Is the European Union promoting entrepreneurship and innovation?

May 5, 2021
entrepreneurship

Supporting startups is not just a question of money, regulation should also encourage starting and scaling up.

In its working programme, the European Union has made the promotion of innovation and entrepreneurship one of its priorities. Through numerous funding programmes and initiatives, the European Union is making efforts to step up its game to become a scale-up continent and be home to new tech giants made in the EU. 

Or at least in some ways it is. 

Funding programmes and initiatives are not the only pieces to build an attractive and flourishing environment for startups. Most of the time, startup entrepreneurs are not looking for a lengthy programme to apply to get funding from the European Commission but for an attractive regulatory environment where they know they will be able to startup and scale up with legal certainty. They are confident that funding will follow with a good idea and the right regulatory environment. 

After several months of consultations with startup communities and Allied for Startups, the European Commission released the Startups Nations Standard. The initiative incentivises Member States to implement tried and tested best practices that have the potential to make national ecosystems attractive innovation hubs for entrepreneurs. This is a step in the right direction in raising awareness about what startups need to thrive.

However, more can be done at the EU level. The Commission’s position about promoting innovation and entrepreneurship is a good first step but we wonder if the actions of the Commission are aligned with this position. Startups are digital-first. They thrive in a digital world and provide numerous solutions to citizens and the society at large. Any legislation targeting digital activities and technologies will directly affect them. 

The Artificial Intelligence, the Digital Services and the Digital Markets Acts are three recent pieces of legislation that will directly impact startup ecosystems globally. Some provisions and requirements in these files could be discouraging many entrepreneurs to start their business or to scale it in the EU. While the Artificial Intelligence Act offers regulatory sandboxes, which allow them to innovate in a controlled regulatory environment, it also imposes costly and lengthy conformity requirements for AI systems, which will in no way incentivise entrepreneurs to develop high-risk technologies in the EU. Although no single requirement is impossible to meet in the Digital Services Act, the total cost of complying with all of them will likely turn into a barrier to market entry or build obstacles for startups to compete with big players. The Digital Markets Act’s objective is to ensure fairness and contestability but might end up implementing prohibitions or obligations that have chances to repel startups who want to scale in Europe. 

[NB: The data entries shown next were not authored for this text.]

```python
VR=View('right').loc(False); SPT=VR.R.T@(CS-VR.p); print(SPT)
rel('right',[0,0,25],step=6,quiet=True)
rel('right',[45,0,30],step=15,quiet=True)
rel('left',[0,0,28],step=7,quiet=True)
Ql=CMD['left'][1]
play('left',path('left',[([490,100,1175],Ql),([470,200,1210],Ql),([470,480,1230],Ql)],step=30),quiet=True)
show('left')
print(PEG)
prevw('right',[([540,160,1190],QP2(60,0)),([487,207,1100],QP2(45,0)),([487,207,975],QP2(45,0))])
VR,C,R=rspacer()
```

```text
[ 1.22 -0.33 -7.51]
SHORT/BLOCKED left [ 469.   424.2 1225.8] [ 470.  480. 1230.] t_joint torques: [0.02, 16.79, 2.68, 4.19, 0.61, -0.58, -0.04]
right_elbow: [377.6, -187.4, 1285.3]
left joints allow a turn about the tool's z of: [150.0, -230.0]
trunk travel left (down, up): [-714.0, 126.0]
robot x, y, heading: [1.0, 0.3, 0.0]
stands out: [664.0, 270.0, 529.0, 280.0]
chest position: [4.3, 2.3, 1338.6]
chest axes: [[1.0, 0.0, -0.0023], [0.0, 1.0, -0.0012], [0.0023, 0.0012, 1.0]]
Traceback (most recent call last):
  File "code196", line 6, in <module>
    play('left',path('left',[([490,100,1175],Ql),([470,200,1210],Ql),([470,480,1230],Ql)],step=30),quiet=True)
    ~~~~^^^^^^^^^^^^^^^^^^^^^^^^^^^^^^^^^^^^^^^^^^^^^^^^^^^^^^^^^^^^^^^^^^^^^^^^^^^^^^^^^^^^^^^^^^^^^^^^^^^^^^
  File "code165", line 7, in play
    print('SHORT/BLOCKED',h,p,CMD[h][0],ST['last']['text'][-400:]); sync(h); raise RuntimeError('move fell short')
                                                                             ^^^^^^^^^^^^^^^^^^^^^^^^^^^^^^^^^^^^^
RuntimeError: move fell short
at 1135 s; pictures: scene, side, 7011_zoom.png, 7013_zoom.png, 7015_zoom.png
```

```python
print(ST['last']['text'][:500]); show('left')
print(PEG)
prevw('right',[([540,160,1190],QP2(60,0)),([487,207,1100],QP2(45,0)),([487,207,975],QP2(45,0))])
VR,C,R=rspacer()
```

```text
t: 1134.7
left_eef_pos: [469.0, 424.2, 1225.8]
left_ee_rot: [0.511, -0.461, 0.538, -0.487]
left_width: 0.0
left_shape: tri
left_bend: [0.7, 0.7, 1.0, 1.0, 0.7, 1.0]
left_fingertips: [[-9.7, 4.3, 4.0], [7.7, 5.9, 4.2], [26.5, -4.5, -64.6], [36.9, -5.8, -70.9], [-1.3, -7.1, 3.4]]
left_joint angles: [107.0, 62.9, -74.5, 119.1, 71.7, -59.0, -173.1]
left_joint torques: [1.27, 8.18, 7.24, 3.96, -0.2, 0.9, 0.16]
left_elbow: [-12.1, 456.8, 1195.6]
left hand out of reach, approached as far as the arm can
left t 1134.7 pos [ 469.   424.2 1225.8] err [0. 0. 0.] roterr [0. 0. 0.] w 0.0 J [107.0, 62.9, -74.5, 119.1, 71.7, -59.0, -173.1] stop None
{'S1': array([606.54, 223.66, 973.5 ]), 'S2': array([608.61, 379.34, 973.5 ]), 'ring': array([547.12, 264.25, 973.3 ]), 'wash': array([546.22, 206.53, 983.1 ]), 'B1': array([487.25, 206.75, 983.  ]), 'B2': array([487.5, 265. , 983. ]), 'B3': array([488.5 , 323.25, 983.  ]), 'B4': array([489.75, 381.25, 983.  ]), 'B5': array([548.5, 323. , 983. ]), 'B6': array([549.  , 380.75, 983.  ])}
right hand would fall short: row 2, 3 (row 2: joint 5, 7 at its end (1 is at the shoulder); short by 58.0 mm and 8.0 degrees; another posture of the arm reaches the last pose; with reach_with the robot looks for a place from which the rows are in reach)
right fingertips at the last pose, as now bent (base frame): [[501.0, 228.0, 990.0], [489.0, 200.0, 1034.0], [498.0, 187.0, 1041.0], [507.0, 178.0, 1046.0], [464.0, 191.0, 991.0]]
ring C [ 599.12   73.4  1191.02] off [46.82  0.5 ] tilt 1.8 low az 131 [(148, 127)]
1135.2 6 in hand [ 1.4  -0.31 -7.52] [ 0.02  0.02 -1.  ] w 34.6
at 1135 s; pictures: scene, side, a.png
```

Often, as an advocacy organisation working with multiple policy makers and stakeholders, we witness the gap between promoting entrepreneurship and innovation, and the lack of consideration for startups’ resources and needs in EU regulatory requirements. Burying entrepreneurs with costly compliance measures will only encourage them to innovate and scale in other regions of the world and will have indirect consequences to the well-being of European consumers, as fewer services will be offered to them. 

The European Commission’s efforts to support startups through funding and initiatives are in vain if regulation makes it harder for startups to develop their ideas in the first place. Ultimately, all digital regulation should consider how it may affect the smaller actors of our economies. 

Entrepreneurs in Europe want to be able to comply with every law from day one, without this compliance equaling to a loss of innovation for their business. We urge European policy makers to see legislation through the lens of entrepreneurs and design a regulatory environment promoting entrepreneurship and innovation.